The house made one decision for them: the salon’s color. “It was the only color dictated to us,” Rubs says. During renovations, they uncovered a hand-painted frieze from 1912 hidden beneath 1970s wallpaper. A restoration specialist brought it back to its original “greeny turquoise,” now echoed on the walls and complemented by bold orange velvet furniture.
The garage even got a colorful makeover in the form of a ceiling mosaic, created from pages torn from vintage magazines they’d unearthed in the attic—some dating back to 1812. Its red, blue, and white palette represents Ruby, Dimitri’s Greek heritage, and peace and innocence, respectively.
Ruby’s approach to color is as intentional as it is intuitive, she says: deliberate choices that reflect the spirit of the space rather than trends.
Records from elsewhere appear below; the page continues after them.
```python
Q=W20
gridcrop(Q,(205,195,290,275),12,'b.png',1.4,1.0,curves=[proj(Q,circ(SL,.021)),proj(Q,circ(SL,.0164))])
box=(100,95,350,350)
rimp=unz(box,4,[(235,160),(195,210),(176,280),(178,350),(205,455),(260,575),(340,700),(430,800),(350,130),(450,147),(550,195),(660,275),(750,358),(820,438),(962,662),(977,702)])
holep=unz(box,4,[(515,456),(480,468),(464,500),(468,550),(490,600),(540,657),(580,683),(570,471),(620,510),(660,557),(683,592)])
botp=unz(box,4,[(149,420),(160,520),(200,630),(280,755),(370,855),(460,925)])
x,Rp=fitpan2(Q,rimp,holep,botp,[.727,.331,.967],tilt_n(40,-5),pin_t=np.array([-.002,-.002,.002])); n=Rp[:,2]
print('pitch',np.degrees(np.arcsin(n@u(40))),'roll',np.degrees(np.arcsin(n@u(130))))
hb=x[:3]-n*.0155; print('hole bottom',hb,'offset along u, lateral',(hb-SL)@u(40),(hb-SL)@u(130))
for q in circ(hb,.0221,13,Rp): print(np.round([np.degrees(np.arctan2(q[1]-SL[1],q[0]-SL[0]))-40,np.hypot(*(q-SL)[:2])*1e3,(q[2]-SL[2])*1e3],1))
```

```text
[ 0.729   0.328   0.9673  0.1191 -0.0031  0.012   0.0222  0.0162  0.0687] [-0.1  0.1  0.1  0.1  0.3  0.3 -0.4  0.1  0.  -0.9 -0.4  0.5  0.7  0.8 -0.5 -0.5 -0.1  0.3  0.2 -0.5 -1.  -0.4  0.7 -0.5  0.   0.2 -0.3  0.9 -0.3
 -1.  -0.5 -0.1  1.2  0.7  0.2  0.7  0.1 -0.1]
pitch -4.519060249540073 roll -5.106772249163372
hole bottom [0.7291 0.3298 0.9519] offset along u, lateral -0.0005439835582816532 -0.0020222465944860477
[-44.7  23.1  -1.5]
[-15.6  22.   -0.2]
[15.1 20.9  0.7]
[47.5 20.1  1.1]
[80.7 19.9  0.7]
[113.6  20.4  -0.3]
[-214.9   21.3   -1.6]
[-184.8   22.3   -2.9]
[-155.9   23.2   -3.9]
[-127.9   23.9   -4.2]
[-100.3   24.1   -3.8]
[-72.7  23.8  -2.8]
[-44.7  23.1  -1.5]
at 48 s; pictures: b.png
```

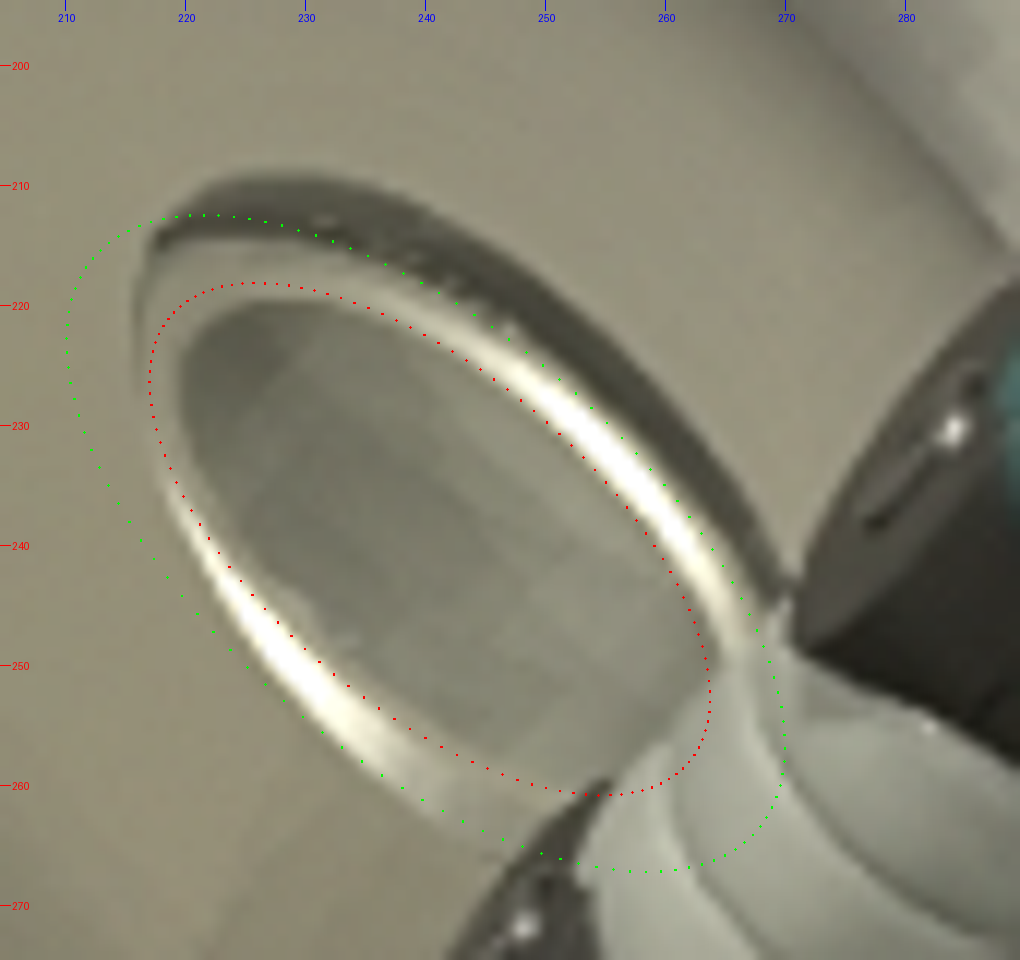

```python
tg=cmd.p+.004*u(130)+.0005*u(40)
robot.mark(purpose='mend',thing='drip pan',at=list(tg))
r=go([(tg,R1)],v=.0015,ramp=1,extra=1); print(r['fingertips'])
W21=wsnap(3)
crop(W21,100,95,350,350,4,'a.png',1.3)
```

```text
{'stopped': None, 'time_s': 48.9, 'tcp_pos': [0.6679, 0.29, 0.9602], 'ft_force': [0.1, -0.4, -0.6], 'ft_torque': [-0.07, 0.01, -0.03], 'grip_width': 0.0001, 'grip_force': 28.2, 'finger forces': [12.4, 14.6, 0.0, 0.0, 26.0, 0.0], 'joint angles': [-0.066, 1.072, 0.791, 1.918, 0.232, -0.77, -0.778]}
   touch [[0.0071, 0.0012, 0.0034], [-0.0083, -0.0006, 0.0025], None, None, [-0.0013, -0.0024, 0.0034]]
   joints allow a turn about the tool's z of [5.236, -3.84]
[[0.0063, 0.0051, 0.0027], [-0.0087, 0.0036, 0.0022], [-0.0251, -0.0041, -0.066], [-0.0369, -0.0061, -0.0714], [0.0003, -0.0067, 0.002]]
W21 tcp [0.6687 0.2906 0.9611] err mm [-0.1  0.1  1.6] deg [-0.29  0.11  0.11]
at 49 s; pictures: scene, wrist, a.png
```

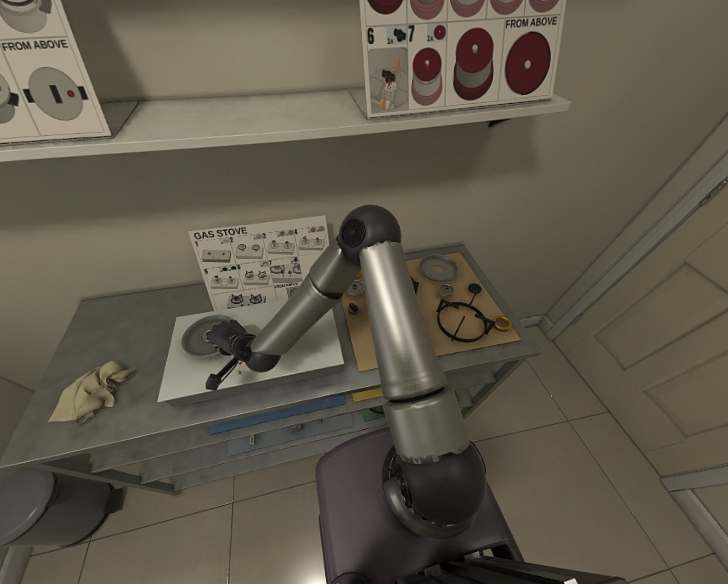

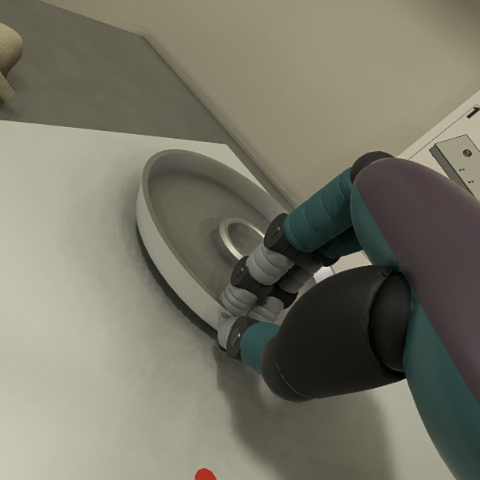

She recalls once reading in Elle Decor that painting a room white makes the space feel larger, resulting in a surge of white homes. “But you don’t always want to make a space bigger, or for a stranger to imagine himself there,” she says. “You should let the building and the place itself come alive and sing, and color is one of the best expressions for that.”
Outside, the secret garden envelops visitors in a tapestry of green in “every shade you can imagine,” that’s threaded with subtle splashes of color: white and purple cutting flowers, a border of lavender, and red roses for making essential oils. Over at the lake, they revived an old bridge that had been left to rot under a fallen tree. “We scraped back the color to find the original and repainted it,” Ruby said. “When it was done, we were like, ‘It looks just like Monet’s bridge!’”
And what better backdrop than a nod to Monet for the La Belle Eco’s artist residences? Still the in the early phases of planning, the idea is to “explore the intersection between art and eco-living, and our connection to nature,” Ruby explains. “And how artists can explore and express the changes we need to make in society to build a better world.”
Also on the horizon: retreats and workshops, including classes for children to learn how to mend, alter, and upcycle their clothing. “The disposable attitude toward clothes is a big problem,” Ruby laments. “I mean it’s our problem with everything, and this circularity is what we’re trying to look at at Le Belle Eco.”
A plastic-for-pay system for the classes will create a circular economy through plastic recycling. Color, of course, beams at the core: “A lot of sustainability can be drab,” she admits. “Nature is abundant, colorful, and vibrant, and a bit of color in a sustainability movement is to be celebrated.”
Whether through workshops, retreats, design, or tending to nature, Ruby infuses all her pursuits with character, creativity, and care—and tops it all off with her signature sparkle.